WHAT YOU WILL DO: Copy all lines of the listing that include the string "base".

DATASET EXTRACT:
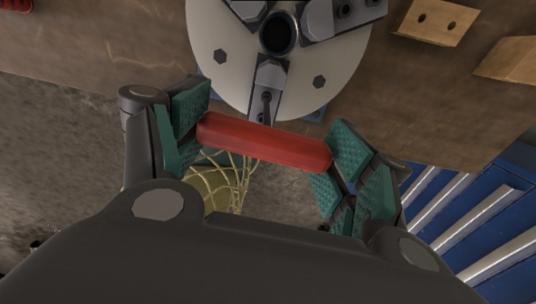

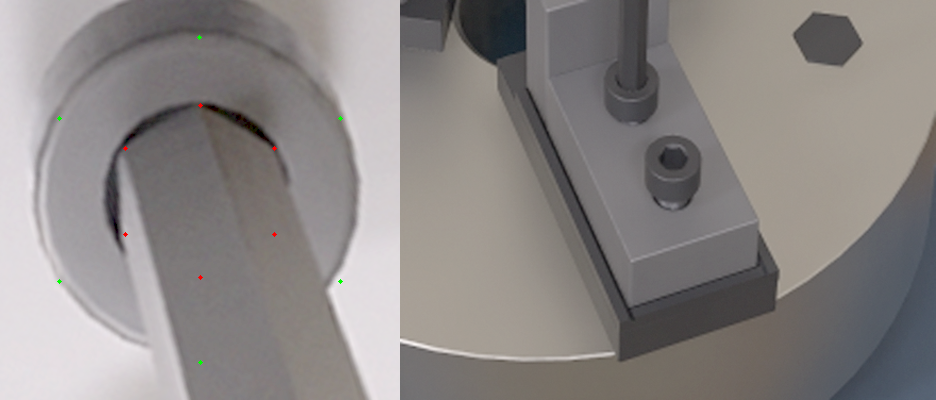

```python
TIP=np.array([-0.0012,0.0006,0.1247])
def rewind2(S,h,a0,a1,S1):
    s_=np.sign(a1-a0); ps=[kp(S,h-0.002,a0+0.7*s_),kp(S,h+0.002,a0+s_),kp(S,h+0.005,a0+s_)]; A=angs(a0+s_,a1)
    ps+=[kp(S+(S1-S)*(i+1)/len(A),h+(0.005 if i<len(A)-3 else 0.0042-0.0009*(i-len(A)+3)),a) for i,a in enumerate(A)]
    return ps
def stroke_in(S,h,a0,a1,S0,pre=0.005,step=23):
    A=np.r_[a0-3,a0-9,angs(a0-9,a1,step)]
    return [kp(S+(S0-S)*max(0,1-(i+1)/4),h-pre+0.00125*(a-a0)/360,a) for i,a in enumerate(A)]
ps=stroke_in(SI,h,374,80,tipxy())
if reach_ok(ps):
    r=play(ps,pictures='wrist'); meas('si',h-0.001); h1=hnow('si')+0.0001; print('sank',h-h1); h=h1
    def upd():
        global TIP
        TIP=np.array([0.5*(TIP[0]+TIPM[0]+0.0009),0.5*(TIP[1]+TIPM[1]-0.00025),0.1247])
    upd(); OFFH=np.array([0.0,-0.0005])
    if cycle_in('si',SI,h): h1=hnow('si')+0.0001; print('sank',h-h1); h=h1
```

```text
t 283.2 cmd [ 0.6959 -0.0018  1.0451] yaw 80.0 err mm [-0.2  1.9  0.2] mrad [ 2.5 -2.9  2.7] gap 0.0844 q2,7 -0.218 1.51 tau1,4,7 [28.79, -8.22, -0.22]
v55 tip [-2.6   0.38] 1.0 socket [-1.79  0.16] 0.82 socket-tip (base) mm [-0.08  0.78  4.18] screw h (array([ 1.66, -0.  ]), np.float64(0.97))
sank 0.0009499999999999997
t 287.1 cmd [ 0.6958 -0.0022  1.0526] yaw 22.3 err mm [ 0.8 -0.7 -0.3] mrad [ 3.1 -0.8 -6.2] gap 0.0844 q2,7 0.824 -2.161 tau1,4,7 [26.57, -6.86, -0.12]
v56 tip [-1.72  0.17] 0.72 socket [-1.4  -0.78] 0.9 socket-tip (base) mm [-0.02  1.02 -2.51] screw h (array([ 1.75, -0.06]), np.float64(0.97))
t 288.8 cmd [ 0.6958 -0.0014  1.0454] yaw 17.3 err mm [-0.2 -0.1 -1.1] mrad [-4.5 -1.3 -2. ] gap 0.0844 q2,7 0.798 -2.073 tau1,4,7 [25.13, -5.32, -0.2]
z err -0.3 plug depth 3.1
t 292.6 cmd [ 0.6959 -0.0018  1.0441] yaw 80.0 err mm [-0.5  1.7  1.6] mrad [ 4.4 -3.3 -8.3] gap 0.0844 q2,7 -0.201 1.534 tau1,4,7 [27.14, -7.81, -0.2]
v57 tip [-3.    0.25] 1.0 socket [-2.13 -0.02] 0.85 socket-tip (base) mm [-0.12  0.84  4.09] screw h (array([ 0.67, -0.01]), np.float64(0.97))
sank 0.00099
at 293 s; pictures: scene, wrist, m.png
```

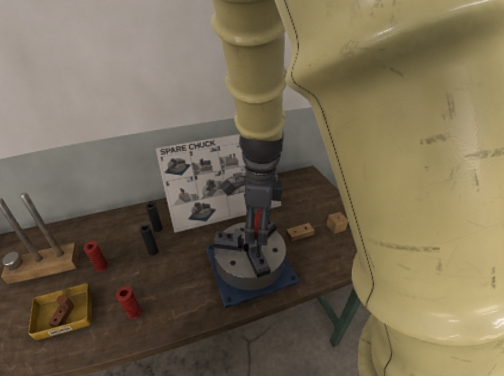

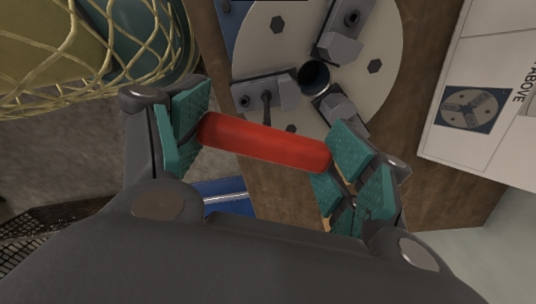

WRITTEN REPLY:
v55 tip [-2.6   0.38] 1.0 socket [-1.79  0.16] 0.82 socket-tip (base) mm [-0.08  0.78  4.18] screw h (array([ 1.66, -0.  ]), np.float64(0.97))
v56 tip [-1.72  0.17] 0.72 socket [-1.4  -0.78] 0.9 socket-tip (base) mm [-0.02  1.02 -2.51] screw h (array([ 1.75, -0.06]), np.float64(0.97))
v57 tip [-3.    0.25] 1.0 socket [-2.13 -0.02] 0.85 socket-tip (base) mm [-0.12  0.84  4.09] screw h (array([ 0.67, -0.01]), np.float64(0.97))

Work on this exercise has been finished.